Vous vous êtes déjà confié sur votre enfance dans le Poitou où vous vous sentiez à l’étroit, sur votre adolescence. Qu’est-ce qui faisait vibrer le » Petit Nicolas » et l’adolescent rebelle ?
La musique, les punks, les Sex Pistols ! Et dans le domaine de la beauté, Monsieur Serge Lutens. C’est grâce à tout cela, à ce mélange de multiples univers, à ces énergies différentes que je me suis embarqué dans cette aventure d’être moi-même. Ils m’ont inspiré pour créer en m’amusant et en me laissant un droit à l’erreur. On apprend tellement de ses erreurs que c’en est amusant.
Avez-vous honoré vos rêves de jeunesse ?
Oui, je crois que je suis allé au bout de tous mes rêves. C’est sans doute rare d’avoir la chance de pouvoir dire ça.
De retour de NYC, après l’école Chauveau, vous démarrez une carrière éclectique dans des milieux aussi divers que la pub, la mode, le cinéma et bien sur la télévision avec Canal+ qui vous a offert de nombreuses rencontres clés… Que pensez-vous du Nicolas d’hier ?
Un peu crétin certainement. Un peu tête de bois aussi ! Il y a beaucoup de choses que je ne referais pas. Mais en même temps c’est cet entêtement qui m’a permis d’être où je suis.
Et qu’aurait pu penser le jeune maquilleur du directeur artistique d’aujourd’hui ?

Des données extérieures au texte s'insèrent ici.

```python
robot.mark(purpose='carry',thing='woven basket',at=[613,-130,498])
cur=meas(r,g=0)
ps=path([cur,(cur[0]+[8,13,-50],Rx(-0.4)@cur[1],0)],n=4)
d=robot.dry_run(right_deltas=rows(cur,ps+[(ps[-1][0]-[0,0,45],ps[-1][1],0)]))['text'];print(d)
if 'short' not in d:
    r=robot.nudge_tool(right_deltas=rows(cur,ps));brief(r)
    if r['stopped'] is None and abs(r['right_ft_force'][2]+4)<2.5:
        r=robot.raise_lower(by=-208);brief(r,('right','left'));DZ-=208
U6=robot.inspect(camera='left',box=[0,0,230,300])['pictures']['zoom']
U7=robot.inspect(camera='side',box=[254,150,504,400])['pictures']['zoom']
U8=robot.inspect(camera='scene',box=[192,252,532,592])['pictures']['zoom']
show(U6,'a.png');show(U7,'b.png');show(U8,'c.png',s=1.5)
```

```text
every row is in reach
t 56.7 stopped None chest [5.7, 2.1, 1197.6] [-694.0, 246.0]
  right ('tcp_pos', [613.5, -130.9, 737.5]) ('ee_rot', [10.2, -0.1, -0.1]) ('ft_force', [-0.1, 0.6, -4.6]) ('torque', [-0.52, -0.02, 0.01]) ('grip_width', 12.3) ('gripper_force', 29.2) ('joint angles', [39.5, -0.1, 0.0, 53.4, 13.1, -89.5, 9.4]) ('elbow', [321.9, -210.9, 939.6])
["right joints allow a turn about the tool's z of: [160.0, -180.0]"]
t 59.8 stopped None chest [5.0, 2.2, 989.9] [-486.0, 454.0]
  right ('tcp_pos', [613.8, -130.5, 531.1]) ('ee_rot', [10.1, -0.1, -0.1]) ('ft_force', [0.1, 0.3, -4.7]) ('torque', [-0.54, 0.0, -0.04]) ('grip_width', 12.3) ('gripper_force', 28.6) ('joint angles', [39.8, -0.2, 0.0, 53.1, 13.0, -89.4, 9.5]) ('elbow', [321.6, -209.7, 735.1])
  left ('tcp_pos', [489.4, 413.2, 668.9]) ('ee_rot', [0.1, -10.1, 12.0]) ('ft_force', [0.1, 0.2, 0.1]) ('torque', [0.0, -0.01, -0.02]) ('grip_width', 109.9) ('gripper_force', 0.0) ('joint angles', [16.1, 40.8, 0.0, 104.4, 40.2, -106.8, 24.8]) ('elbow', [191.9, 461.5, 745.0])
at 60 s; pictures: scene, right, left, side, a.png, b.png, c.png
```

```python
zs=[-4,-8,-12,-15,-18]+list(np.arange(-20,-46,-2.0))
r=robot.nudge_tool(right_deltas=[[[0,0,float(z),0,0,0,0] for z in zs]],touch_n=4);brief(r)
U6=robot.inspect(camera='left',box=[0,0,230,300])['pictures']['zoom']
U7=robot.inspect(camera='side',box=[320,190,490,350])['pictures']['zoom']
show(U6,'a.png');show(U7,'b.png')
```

Il aurait bien aimé l’assister !
Aujourd’hui, qu’est-ce qui vous nourrit ?
Tout ! Les énergies, les mots, les voyages… nourrissent le processus de création. J’ai la chance de voyager énormément. Je visite tous les musées possibles, j’aime voir et revoir, découvrir de nouveaux univers. J’aime les rencontres dans ce monde en mouvement. La musique m’inspire, elle m’est indispensable. Au hasard d’un voyage je découvre des mélanges de couleurs que je n’aurais pas osé associer. Et surtout, les peaux et la lumière m’inspirent toujours. Rien ne m’arrête jamais…
Comment naît une idée ?
Une idée résulte d’un élément déclencheur, puis il y a des recherches, des tests, de nombreuses étapes à franchir. Mais une idée naît aussi souvent d’un hasard, d’une envie, d’un besoin. Par exemple, j’ai imaginé le mascara Phenomen’Eyes en taillant mes brosses pour atteindre la racine du cil. Pour créer les prochaines poudres libres, j’ai commencé à travailler, à rêver à partir d’un nuancier de soie japonaise du XIXème siècle. Leurs couleurs m’ont inspiré les teintes.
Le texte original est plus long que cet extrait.